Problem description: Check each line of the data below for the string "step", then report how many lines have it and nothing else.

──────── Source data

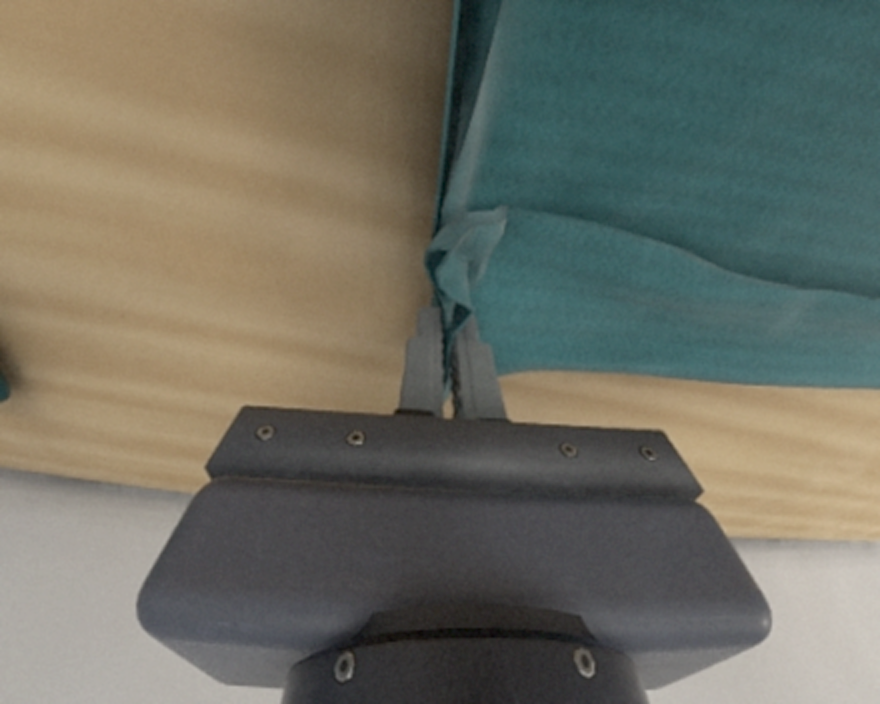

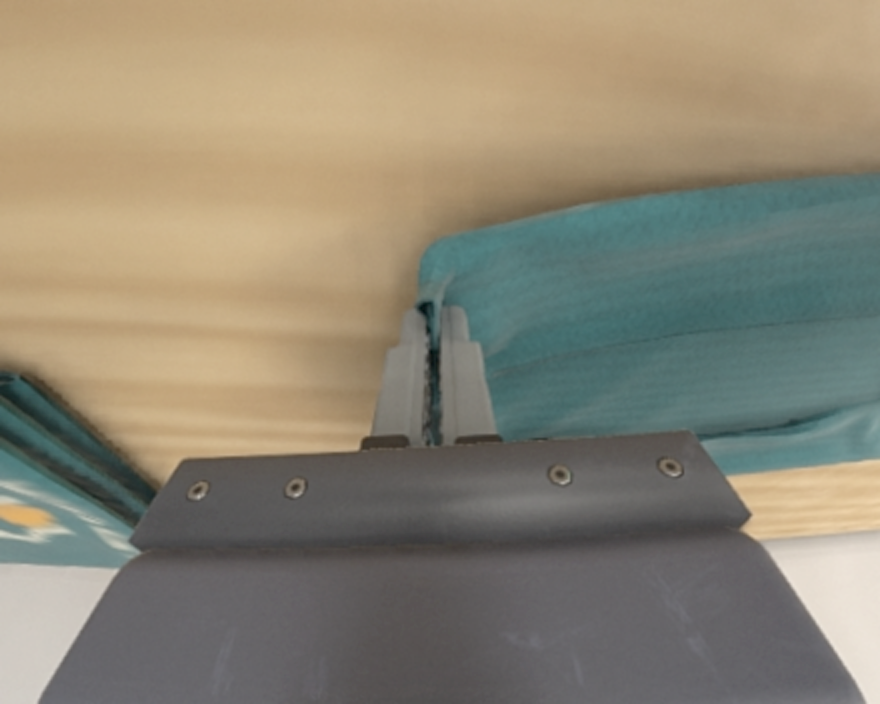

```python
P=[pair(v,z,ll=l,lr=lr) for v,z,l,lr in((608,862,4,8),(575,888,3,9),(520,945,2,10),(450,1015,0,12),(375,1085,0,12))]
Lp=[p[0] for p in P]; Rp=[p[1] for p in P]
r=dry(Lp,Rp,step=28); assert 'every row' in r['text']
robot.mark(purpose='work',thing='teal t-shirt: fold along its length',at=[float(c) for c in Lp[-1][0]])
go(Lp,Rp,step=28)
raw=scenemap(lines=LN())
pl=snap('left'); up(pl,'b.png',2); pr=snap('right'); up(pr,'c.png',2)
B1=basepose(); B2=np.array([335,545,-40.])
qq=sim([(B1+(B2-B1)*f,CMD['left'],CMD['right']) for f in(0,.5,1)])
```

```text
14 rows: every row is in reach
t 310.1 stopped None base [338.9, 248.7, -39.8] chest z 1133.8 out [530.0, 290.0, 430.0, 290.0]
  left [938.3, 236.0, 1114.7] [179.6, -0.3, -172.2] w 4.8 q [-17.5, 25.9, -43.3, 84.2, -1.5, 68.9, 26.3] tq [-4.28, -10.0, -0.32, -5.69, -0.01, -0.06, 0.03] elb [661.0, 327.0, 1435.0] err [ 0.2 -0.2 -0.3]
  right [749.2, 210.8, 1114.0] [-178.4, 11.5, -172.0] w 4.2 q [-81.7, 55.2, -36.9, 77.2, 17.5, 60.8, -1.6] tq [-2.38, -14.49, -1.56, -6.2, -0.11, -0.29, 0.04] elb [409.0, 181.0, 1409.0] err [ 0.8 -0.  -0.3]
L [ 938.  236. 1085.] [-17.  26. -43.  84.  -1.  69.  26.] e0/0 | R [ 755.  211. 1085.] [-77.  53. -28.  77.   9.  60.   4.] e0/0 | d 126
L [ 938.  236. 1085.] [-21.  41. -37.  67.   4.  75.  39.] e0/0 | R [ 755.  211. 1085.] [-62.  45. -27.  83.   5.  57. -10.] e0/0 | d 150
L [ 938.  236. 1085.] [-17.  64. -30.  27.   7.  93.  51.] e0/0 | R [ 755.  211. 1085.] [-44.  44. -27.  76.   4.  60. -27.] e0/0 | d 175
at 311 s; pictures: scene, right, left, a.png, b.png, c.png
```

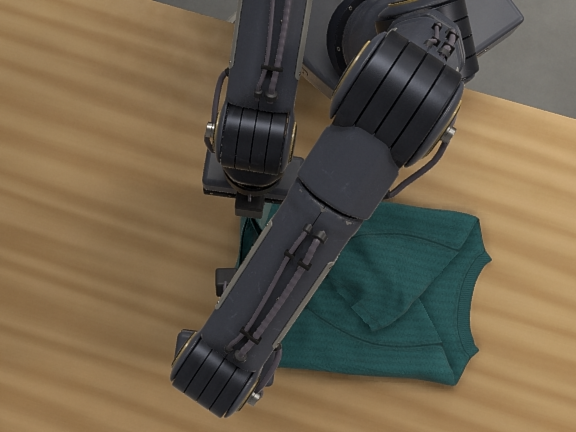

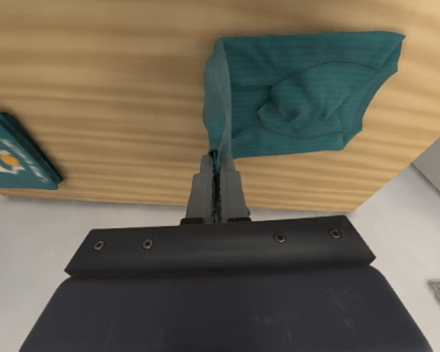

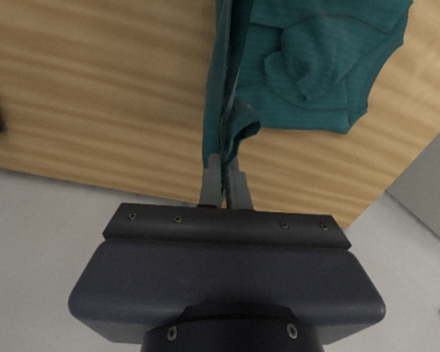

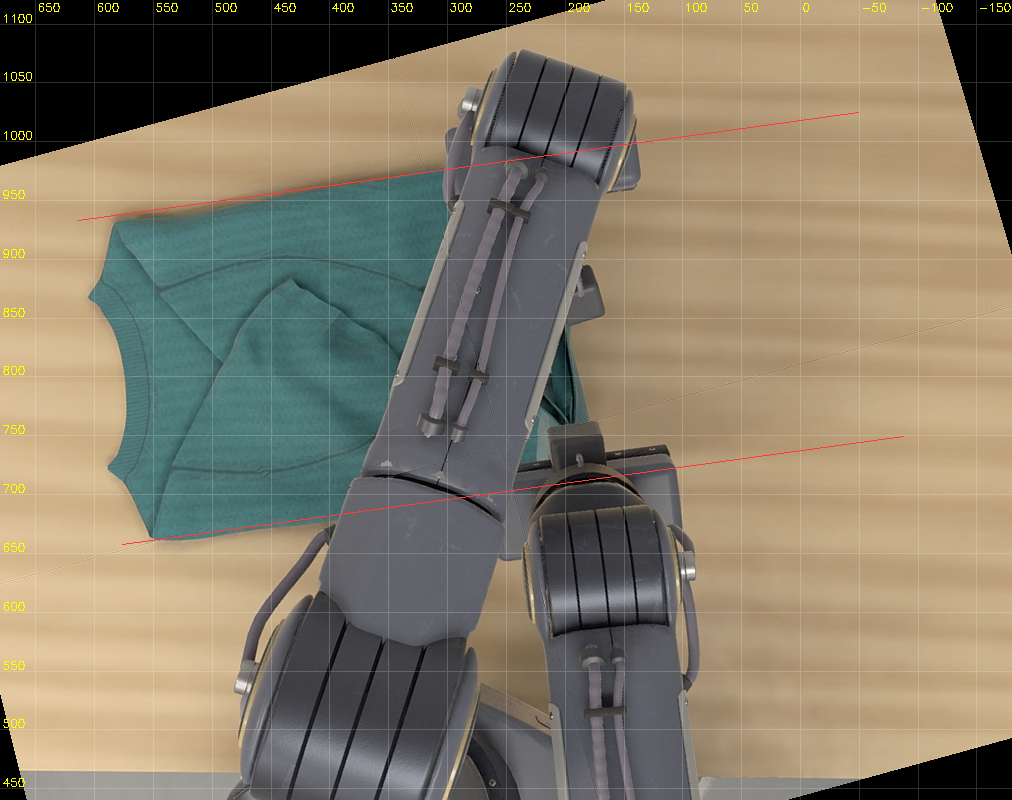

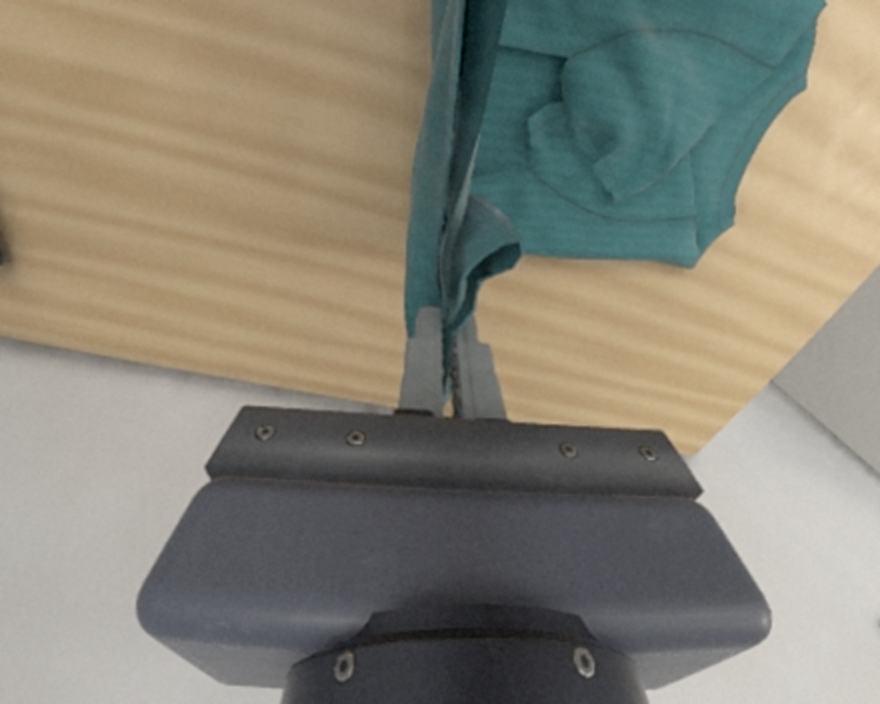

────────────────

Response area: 2